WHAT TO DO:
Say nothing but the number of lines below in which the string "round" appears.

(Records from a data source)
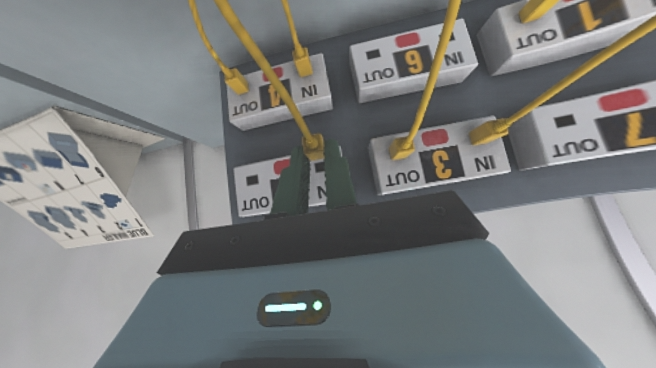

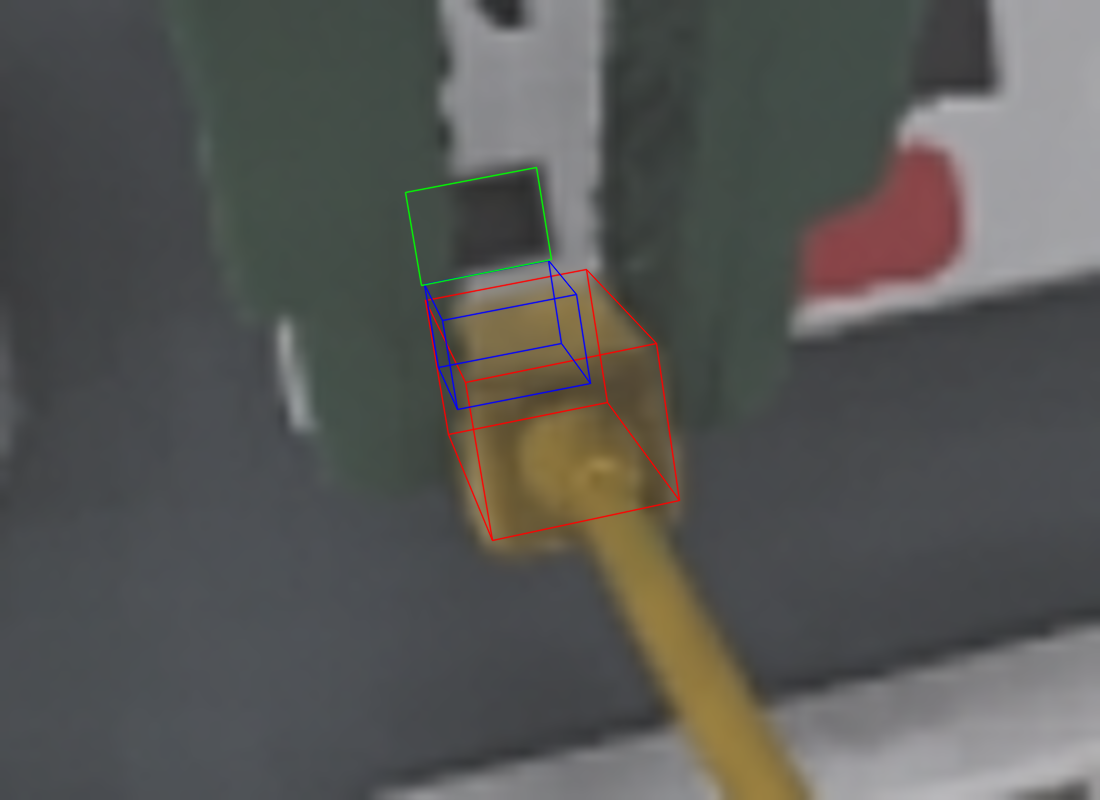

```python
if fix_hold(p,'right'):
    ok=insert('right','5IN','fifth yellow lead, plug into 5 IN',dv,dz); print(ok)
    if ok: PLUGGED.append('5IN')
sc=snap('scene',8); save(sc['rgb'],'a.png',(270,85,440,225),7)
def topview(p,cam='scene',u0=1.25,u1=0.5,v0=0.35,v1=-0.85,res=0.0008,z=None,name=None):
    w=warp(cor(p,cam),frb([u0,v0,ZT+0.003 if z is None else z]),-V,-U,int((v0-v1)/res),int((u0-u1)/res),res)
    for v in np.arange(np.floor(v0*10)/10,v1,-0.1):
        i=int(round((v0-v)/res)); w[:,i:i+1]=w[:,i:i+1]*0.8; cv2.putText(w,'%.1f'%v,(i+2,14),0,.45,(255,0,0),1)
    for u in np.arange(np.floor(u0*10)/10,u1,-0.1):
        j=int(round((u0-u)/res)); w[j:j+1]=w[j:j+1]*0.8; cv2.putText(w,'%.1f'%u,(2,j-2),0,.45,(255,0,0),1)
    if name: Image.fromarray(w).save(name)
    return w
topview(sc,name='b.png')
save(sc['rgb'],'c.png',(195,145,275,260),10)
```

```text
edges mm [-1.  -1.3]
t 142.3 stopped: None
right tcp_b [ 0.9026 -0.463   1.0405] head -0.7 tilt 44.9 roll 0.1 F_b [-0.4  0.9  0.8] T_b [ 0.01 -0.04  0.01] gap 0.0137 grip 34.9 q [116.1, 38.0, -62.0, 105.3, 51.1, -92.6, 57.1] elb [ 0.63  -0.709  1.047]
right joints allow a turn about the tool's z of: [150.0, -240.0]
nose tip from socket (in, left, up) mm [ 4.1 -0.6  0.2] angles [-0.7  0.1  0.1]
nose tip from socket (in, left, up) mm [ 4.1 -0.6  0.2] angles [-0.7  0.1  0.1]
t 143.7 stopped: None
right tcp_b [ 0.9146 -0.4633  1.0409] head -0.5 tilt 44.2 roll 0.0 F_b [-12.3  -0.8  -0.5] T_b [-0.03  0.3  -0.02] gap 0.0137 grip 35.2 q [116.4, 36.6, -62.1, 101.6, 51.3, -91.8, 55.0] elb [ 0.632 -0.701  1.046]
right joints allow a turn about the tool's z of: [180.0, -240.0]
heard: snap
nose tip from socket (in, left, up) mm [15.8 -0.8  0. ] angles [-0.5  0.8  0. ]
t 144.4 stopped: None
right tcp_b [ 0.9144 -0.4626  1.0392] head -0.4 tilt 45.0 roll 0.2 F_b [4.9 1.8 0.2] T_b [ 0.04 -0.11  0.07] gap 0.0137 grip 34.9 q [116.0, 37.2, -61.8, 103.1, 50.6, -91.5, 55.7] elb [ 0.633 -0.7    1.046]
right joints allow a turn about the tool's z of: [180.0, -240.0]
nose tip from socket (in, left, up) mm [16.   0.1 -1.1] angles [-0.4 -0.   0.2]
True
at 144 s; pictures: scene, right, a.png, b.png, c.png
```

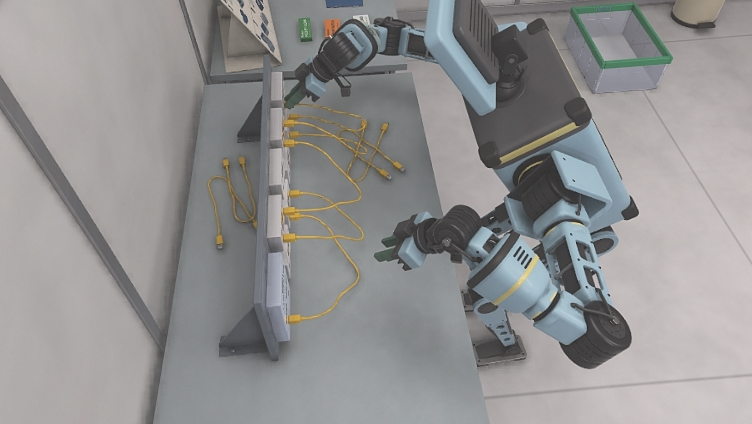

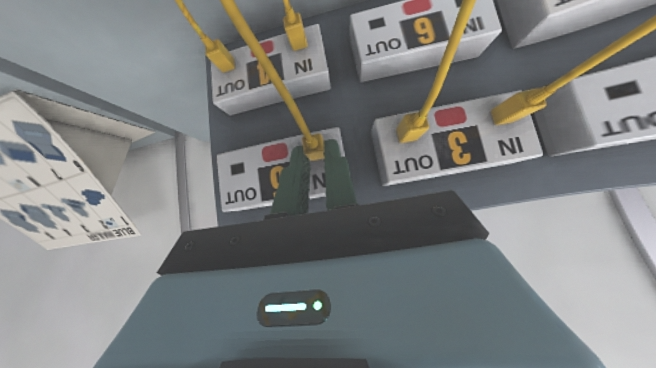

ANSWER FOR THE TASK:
2